Despite its commitment to feminist diplomacy, Sweden’s FFP was riddled with contradictions, particularly in its arms trade policies. While advocating for peace and gender equality, Sweden remained one of the world’s largest exporters of military equipment, including to authoritarian regimes with poor human rights records (Aggestam et al., 2018). This tension illustrates the difficulty of reconciling feminist ideals with economic and strategic interests; a challenge that extends to the EU’s broader ambitions for FFP.

Spain provides another case study of the complexities of feminist diplomacy. The Spanish government has sought to integrate FFP principles into its foreign policy but struggles with consistency in execution. While Spain has emphasized gender equality in development aid and multilateral negotiations, the proportion of official development assistance devoted to gender equality decreased from 53% to 37% between 2020 and 2021 (Focus2030, 2024). This inconsistency between rhetoric and action underscores the need for a legally binding framework to ensure coherence in policy implementation across different sectors of governance. For FFP to be effective within the EU, it must move beyond voluntary commitments and be institutionalized through binding legal mechanisms. Without enforceable measures, gender equality will remain a secondary consideration, easily set aside in times of political change or economic and security crises.

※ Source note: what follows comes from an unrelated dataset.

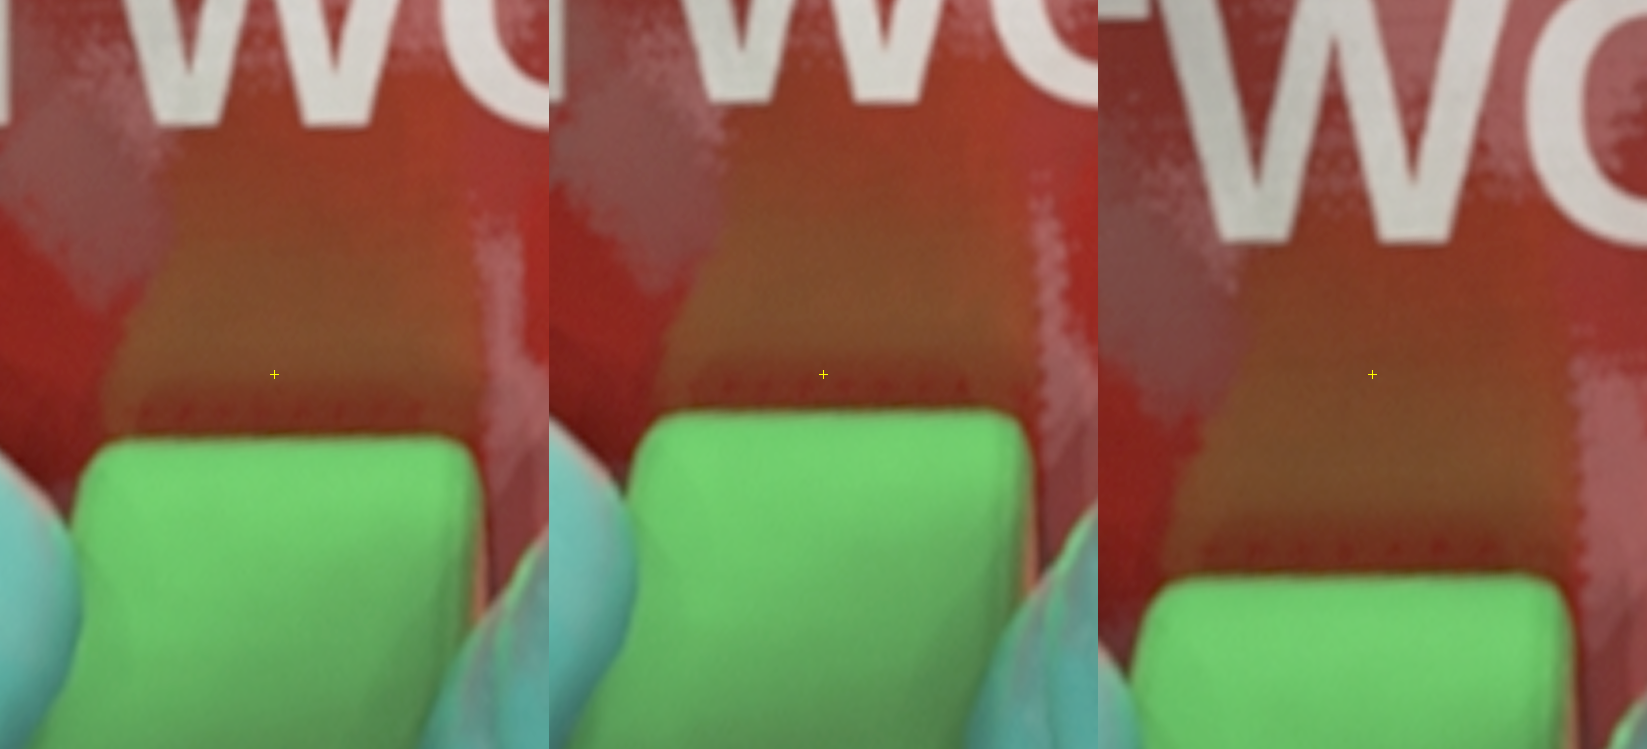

Despite previously delineated barriers, certain steps could bring the EU closer to institutionalizing FFP. Strengthening gender-sensitive trade and security policies, ensuring dedicated funding for feminist initiatives, and embedding feminist principles within diplomatic training programs are all potential avenues for making FFP a more concrete reality. The EU’s response to gender issues in global crises, such as its commitment to women’s rights in Afghanistan following the Taliban’s resurgence (The Associated Press, 2024), demonstrates that gender considerations are already a part of diplomatic discussions. The challenge lies in making them a central, non-negotiable component of EU foreign policy.

In theory, a Feminist Foreign Policy would offer a transformative approach to global governance, prioritizing gender equality, human rights, and inclusive diplomacy. Sweden’s experience, however, reveals the vulnerabilities of FFP when it lacks legal enforceability, as political shifts can quickly dismantle progressive commitments. The contradictions within Sweden’s and Spain’s feminist policies further highlight the difficulty of aligning feminist ideals with economic and security interests.

While a fully binding FFP remains unlikely in the short term due to institutional constraints, political resistance, and economic contradictions, the EU can make meaningful progress by strengthening enforcement mechanisms, reforming trade and security policies, and ensuring that gender equality becomes a structural priority rather than a symbolic commitment.

Ultimately, while the world may not yet be ready for a fully institutionalized Feminist Foreign Policy, gradual progress can ensure that feminist principles are not entirely sidelined in international diplomacy.